Никита припомнил – проходил он как-то мимо. Храм в самом центре города располагался, на Никольской улице, в Китай-городе. Рядом – пушкарская слобода, хоромы князей Вяземских – Петра и Бориса, князя Гаврилы Островского. Понятно теперь, почему священник таким лощеным выглядит, бородка маслом лампадным умащена, расчесана.

– Ну вот и познакомились. Показывай ноги, батюшка, будем смотреть твою болячку.

С первого же взгляда Никите стало понятно – у священника подагра. Суставы больших пальцев ног деформированы, красные.

– Свинину ешь ли?

– Грешен.

– Нельзя тебе свинину, батюшка. И ноги парь в солевом растворе. Ложку соли на две кружки горячей воды, в шайку наливай и держи в ней ноги с полчаса.

– Так мясо совсем нельзя?

– Почему? Свинину нельзя, забудь о ней до конца жизни. А курятину, говядину – не возбраняю.

– И все?

– Пока да. Жду тебя через месяц. В свою очередь, вопрос у меня. Хочу в монастырь уйти.

– Ты же молод, ремесло у тебя чудное, людям страдания тяжелые облегчаешь. Зачем от мира уходить?

– Жена и теща от моровой язвы умерли, пока я в смоленском походе был.

– Слышал я, как ты государя спас. Господь тебя талантом наградил, чтобы через твои руки пользу людям приносить. Думаю – сгоряча ты, от отчаяния. Боль утраты и обида в тебе говорят, а не желание Господу жизнь посвятить.

– Истинно говоришь.

– В Москве от моровой язвы много народу померло, иные улицы совсем обезлюдели. Так что, всем уцелевшим – в монастырь? В Чудовом монастыре из ста восьмидесяти двух монахов шестнадцать в живых осталось, а в Вознесенском женском из девяноста монахинь – только тридцать восемь. Не миновала сия участь и клир. В монастырь идут, когда есть настоятельная потребность служению Богу отдать себя целиком. А ты не служить хочешь, а от мира укрыться.
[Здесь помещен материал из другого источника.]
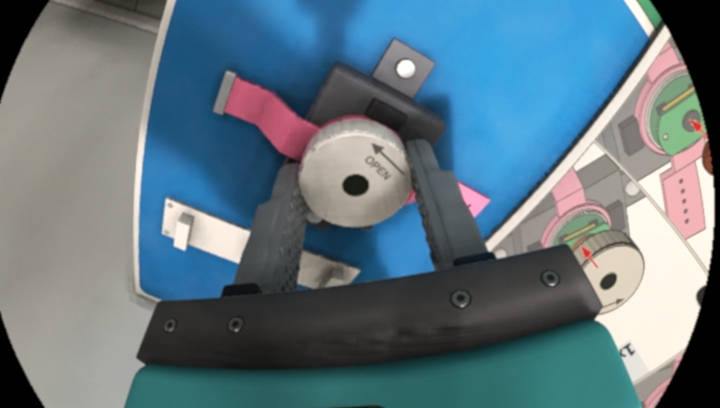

– Наверное, так. – Никита был удивлен тем, как быстро смог разобраться в его душе доселе незнакомый ему человек. – И что ты мне посоветуешь?

– Время лечит. Приходи ко мне в храм, поговорим, молитвы почитаем. Глядишь – душа и успокоится.
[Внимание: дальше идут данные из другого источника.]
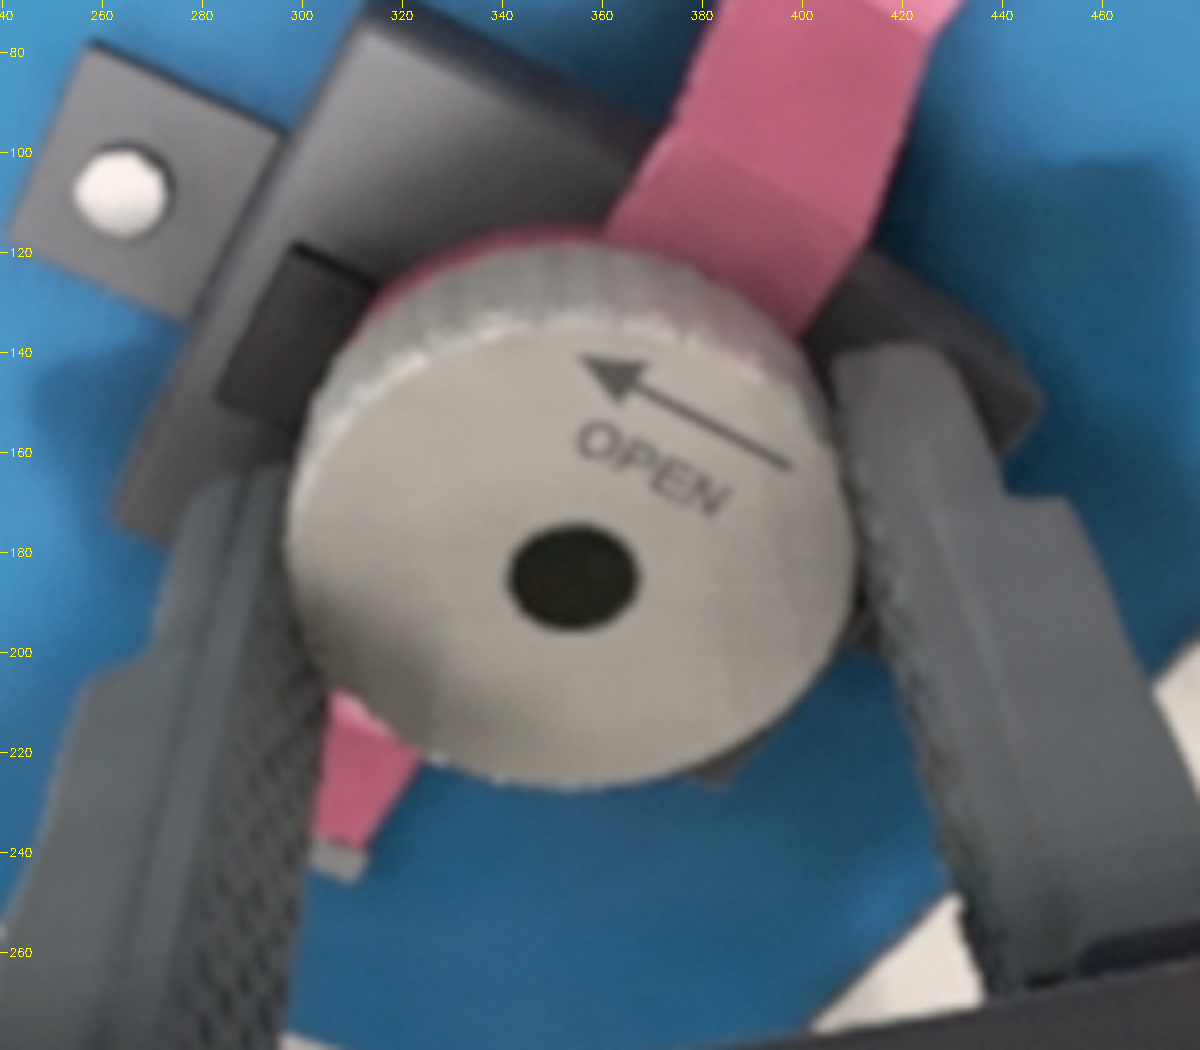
Священник поднялся, поблагодарил Никиту, перекрестил его тремя перстами и, тяжко ступая, вышел.

Несколько дней Никита размышлял над услышанным. Вспоминал каждое слово Иосифа, прикидывал – прав ли он? И через неделю, окончив прием, сразу направился в храм, благо – идти было не очень далеко.
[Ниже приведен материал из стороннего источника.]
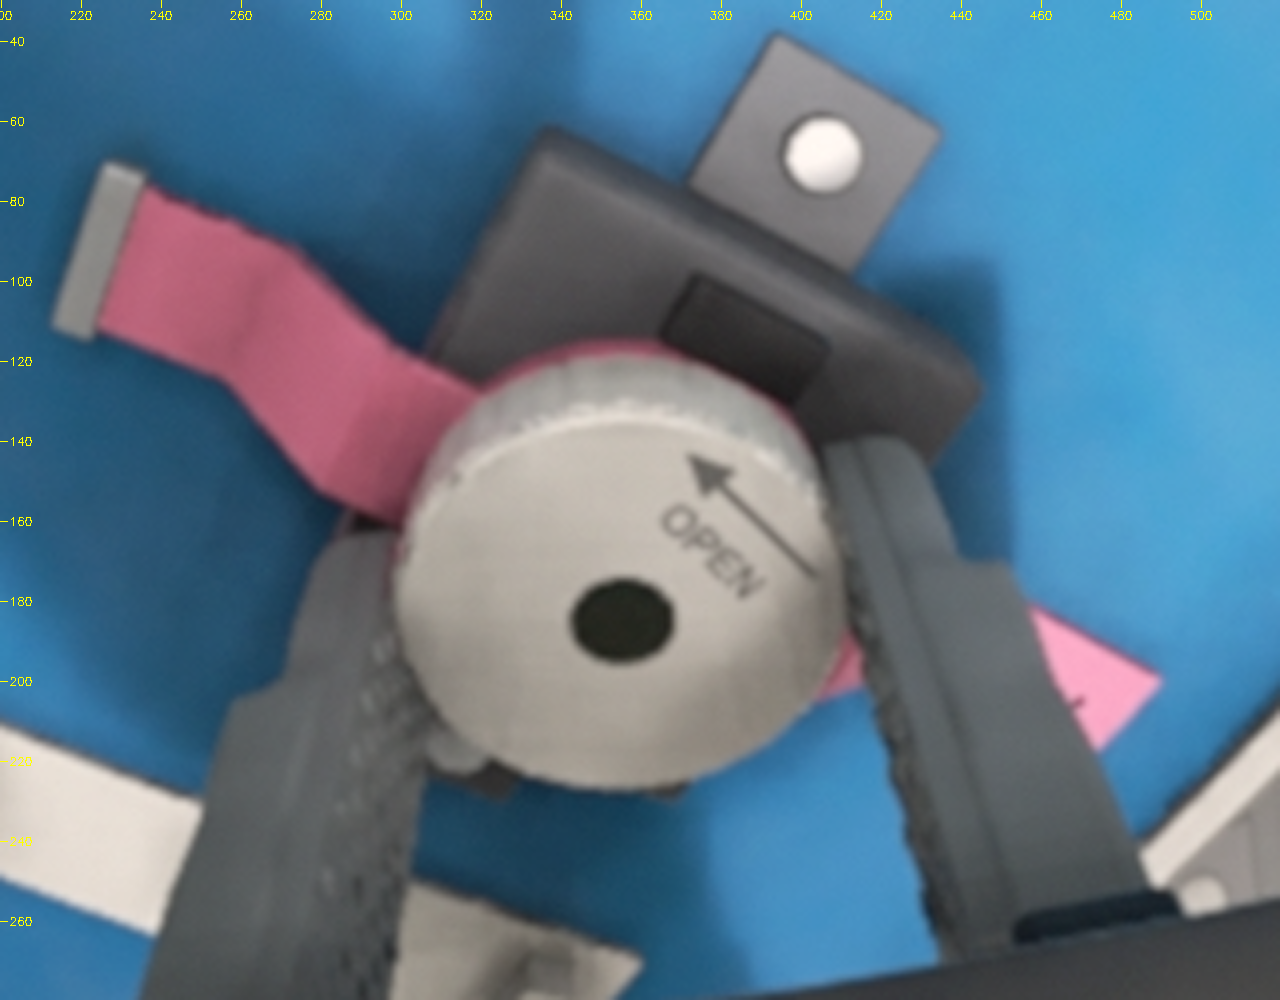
Долго беседовали они в небольшой комнате за алтарем. Никита ушел успокоенным, а через неделю снова пошел в храм. И как-то эти беседы вскоре вошли у него в привычку, раз в неделю он обязательно наведывался к Иосифу.

Беседы приносили обоюдную пользу, священник узнавал много нового, даже заимствовал кое-то. И уже весной Иосиф спросил:

– Успокоилась ли твоя душа, Никита?

– Вроде бы, но все равно иногда мысли о монастыре посещают.

Иосиф хмыкнул:

– Вот что, Никита, человечий сын. Есть у меня дальний родственник, настоятель Свято-Преображенского монастыря, что в Астрахани. Монастырь небольшой, шестьдесят иноков всего. Коли не передумал – напишу я настоятелю Михаилу письмо. Езжай, побудь послушником. Лето на носу, путешествовать сподручно будет. Постриг принять никто тебя принуждать не будет. Наложат послушание, будешь жить монашеской жизнью. Понравится, поймешь, что твое это, – пострижешься. А нет – вернешься назад. Лекарню за собой оставь. Разрушать налаженное легко и просто, восстановить иногда невозможно. А так – будет, к чему вернуться.